AUGUSTA, Maine — In the Maine Legislature, some issues never are finally settled.
Take the law passed two years ago to ban single-use plastic bags, the kind that has been common at supermarkets and other retail checkout counters.
The Legislature passed a law two years ago to ban the use of those bags, in order to protect the environment and reduce roadside litter. That law was supposed to take effect in April 2020, but COVID had other ideas.

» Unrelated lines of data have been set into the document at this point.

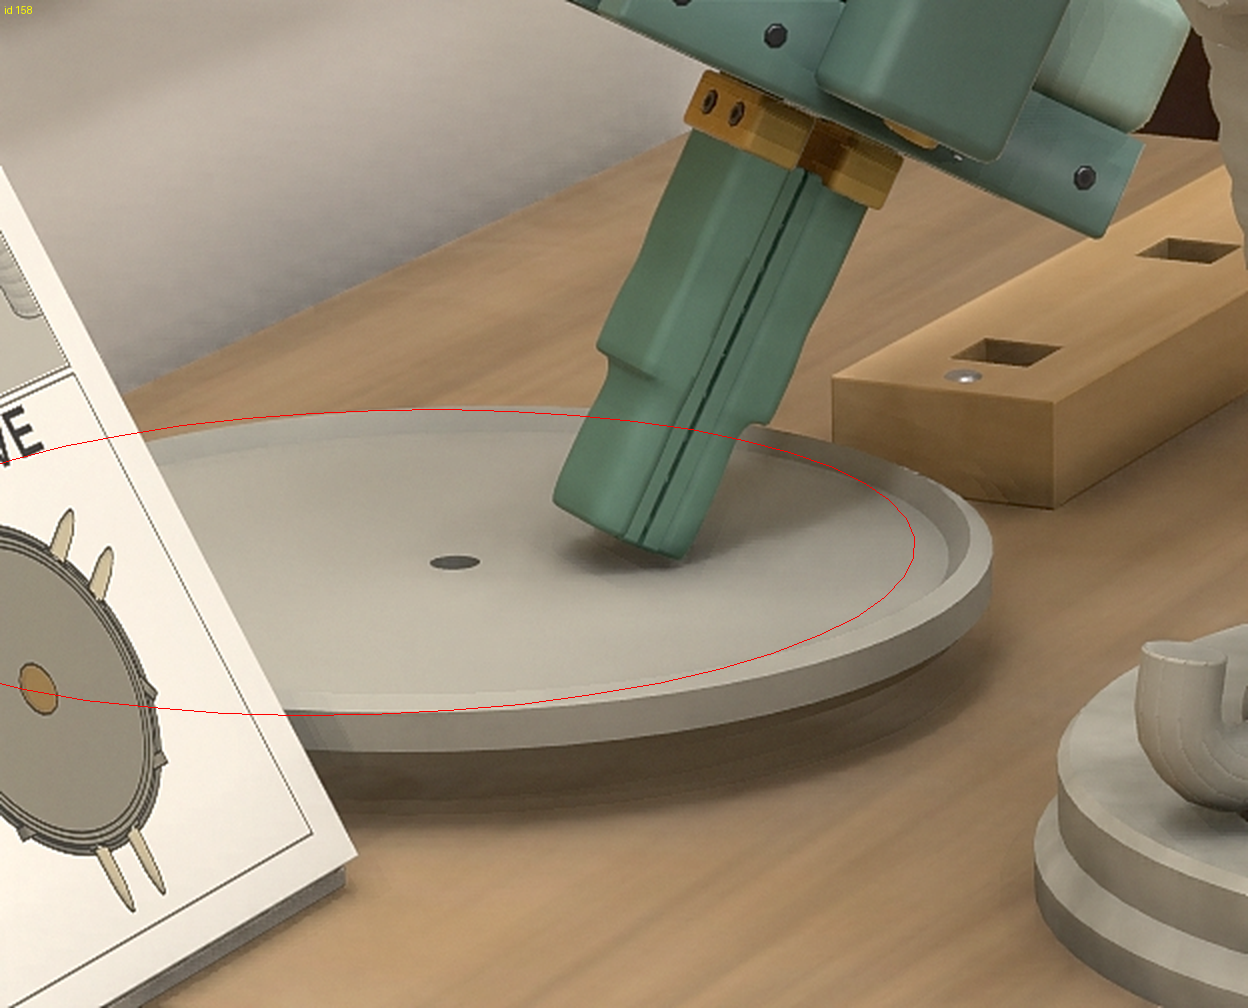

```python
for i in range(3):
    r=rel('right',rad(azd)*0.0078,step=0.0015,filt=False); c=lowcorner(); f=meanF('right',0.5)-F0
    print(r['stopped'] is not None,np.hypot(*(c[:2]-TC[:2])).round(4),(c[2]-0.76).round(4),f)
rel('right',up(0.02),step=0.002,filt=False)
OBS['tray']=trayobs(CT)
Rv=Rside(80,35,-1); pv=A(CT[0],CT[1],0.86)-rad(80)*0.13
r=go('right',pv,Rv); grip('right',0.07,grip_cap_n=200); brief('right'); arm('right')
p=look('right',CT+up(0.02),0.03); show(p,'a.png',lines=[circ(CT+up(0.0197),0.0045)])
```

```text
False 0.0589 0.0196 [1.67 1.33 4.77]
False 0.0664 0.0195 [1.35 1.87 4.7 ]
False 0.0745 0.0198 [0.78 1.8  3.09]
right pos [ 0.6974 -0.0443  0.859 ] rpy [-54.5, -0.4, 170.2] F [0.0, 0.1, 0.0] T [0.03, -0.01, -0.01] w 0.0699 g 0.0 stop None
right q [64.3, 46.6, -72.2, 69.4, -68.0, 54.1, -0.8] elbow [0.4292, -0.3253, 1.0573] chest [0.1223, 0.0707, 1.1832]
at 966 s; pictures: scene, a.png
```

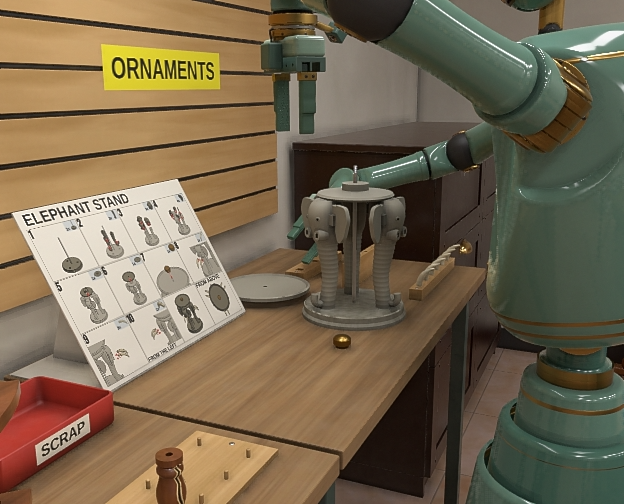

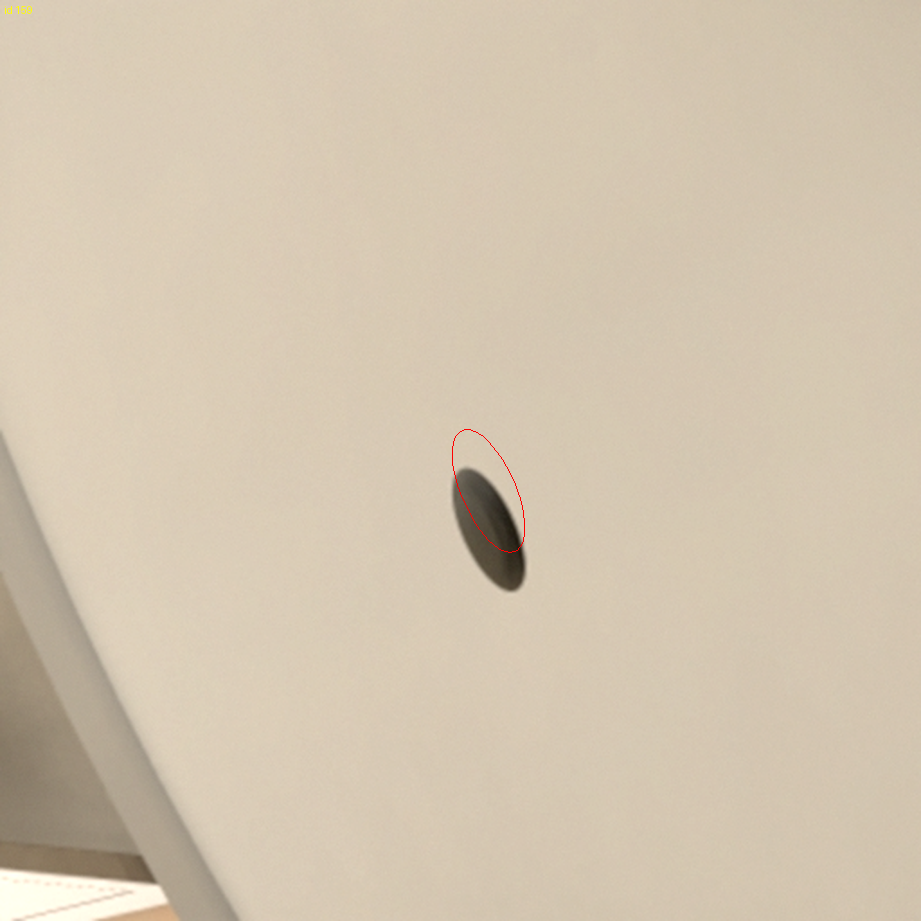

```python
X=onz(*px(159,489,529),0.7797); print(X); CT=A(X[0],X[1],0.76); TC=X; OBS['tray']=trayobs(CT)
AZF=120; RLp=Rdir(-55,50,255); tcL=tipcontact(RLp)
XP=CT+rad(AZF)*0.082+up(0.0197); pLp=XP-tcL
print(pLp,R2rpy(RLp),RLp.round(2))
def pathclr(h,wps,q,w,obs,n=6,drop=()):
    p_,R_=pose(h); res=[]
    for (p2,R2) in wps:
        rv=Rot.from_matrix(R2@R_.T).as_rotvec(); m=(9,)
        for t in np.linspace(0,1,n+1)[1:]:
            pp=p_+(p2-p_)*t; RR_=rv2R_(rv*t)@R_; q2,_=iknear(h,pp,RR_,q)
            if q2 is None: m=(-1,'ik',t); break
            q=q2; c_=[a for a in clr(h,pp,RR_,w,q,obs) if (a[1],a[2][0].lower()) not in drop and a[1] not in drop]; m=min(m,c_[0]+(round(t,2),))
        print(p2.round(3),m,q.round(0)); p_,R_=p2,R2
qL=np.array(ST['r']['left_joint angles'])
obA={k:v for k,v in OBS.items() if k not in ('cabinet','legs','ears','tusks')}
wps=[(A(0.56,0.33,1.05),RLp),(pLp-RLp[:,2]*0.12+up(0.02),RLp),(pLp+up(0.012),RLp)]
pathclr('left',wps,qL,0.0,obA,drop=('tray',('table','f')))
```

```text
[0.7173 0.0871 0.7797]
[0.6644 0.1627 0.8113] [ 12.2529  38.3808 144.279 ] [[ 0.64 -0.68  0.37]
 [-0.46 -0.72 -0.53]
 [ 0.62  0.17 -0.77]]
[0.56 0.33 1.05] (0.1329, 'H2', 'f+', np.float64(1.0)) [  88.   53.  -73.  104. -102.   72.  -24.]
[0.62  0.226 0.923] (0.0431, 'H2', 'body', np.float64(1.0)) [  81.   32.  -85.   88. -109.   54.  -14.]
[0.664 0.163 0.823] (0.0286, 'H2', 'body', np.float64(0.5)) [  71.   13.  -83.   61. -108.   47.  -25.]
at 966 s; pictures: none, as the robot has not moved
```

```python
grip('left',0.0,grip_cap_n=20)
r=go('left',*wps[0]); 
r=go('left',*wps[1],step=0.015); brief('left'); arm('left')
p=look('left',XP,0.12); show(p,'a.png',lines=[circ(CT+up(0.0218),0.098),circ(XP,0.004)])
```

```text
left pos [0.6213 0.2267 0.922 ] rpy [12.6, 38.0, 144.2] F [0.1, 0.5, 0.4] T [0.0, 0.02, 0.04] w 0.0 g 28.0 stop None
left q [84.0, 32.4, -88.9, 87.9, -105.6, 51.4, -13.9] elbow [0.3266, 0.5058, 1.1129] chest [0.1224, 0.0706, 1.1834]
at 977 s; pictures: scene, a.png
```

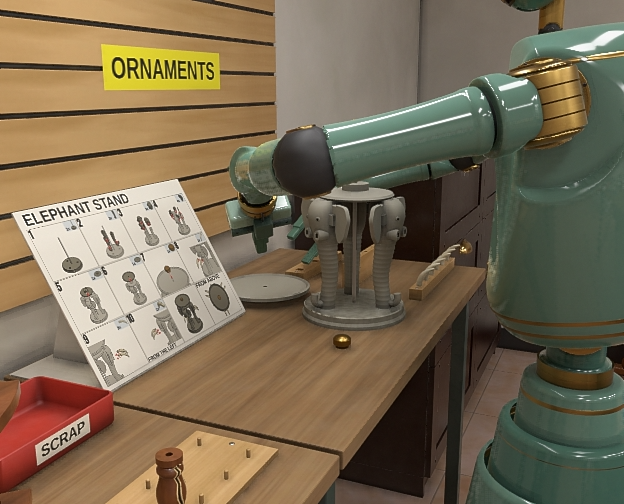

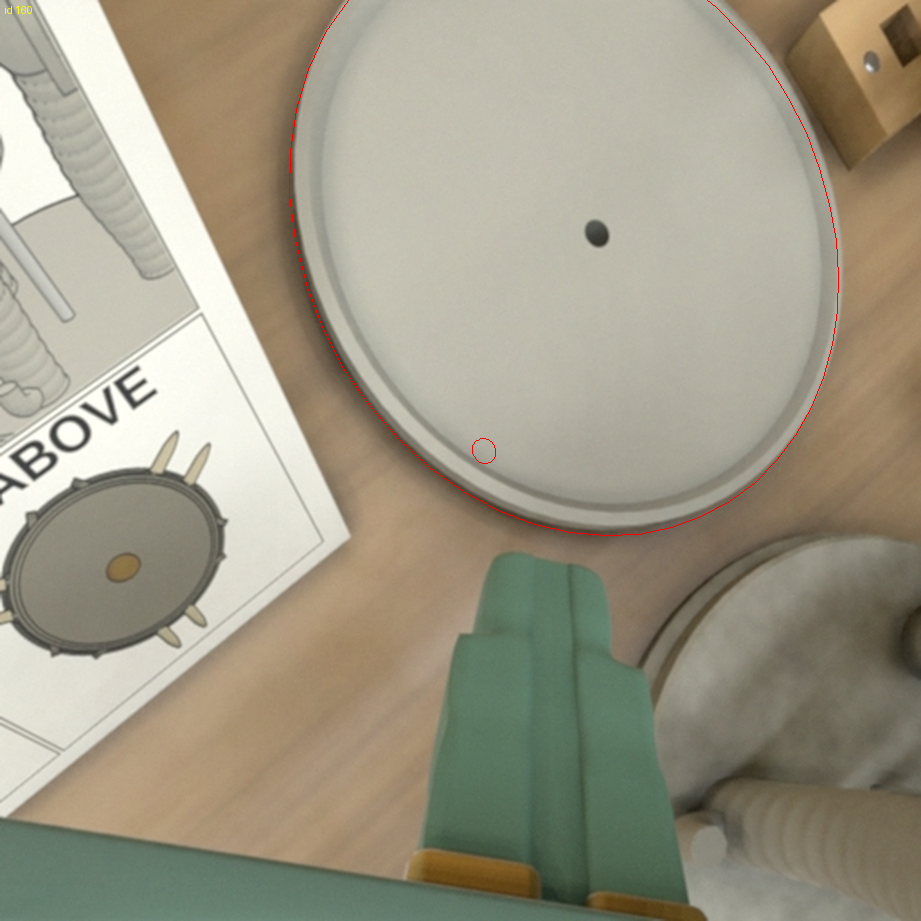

Now it's supposed to take effect in July, but several Republican lawmakers are leading an effort to have the law repealed, claiming reusable bags pose too many health hazatrds but also arguing the bag ban is too much government control.
The ban was originally delayed early in the pandemic by Governor Mills because of worries that reusable bags could become contaminated and carry the virus home or into stores. The Maine CDC said Monday that guidance later in the year from the U.S. CDC shows there was little risk from the bags.
“The U.S. CDC guidance…states that the risk of transmission from surfaces, including bags, is low," the Maine CDC told NEWS CENTER Maine.
But Sen. Stacey Guerin (R-Glenburn), who is sponsoring one of three bills to repeal the law, said there are legitimate health concerns, and the single-use bags should not go away.
“The pandemic made it evident the germ and virus transfer to individuals through reusable plastic bags is a problem, and will continue to be a problem…if you look at it (in terms of) convenience and safety I think what you come up with right now is the plastic bags are the best alternative we have,” said Guerin, who also said she opposed the law two years ago.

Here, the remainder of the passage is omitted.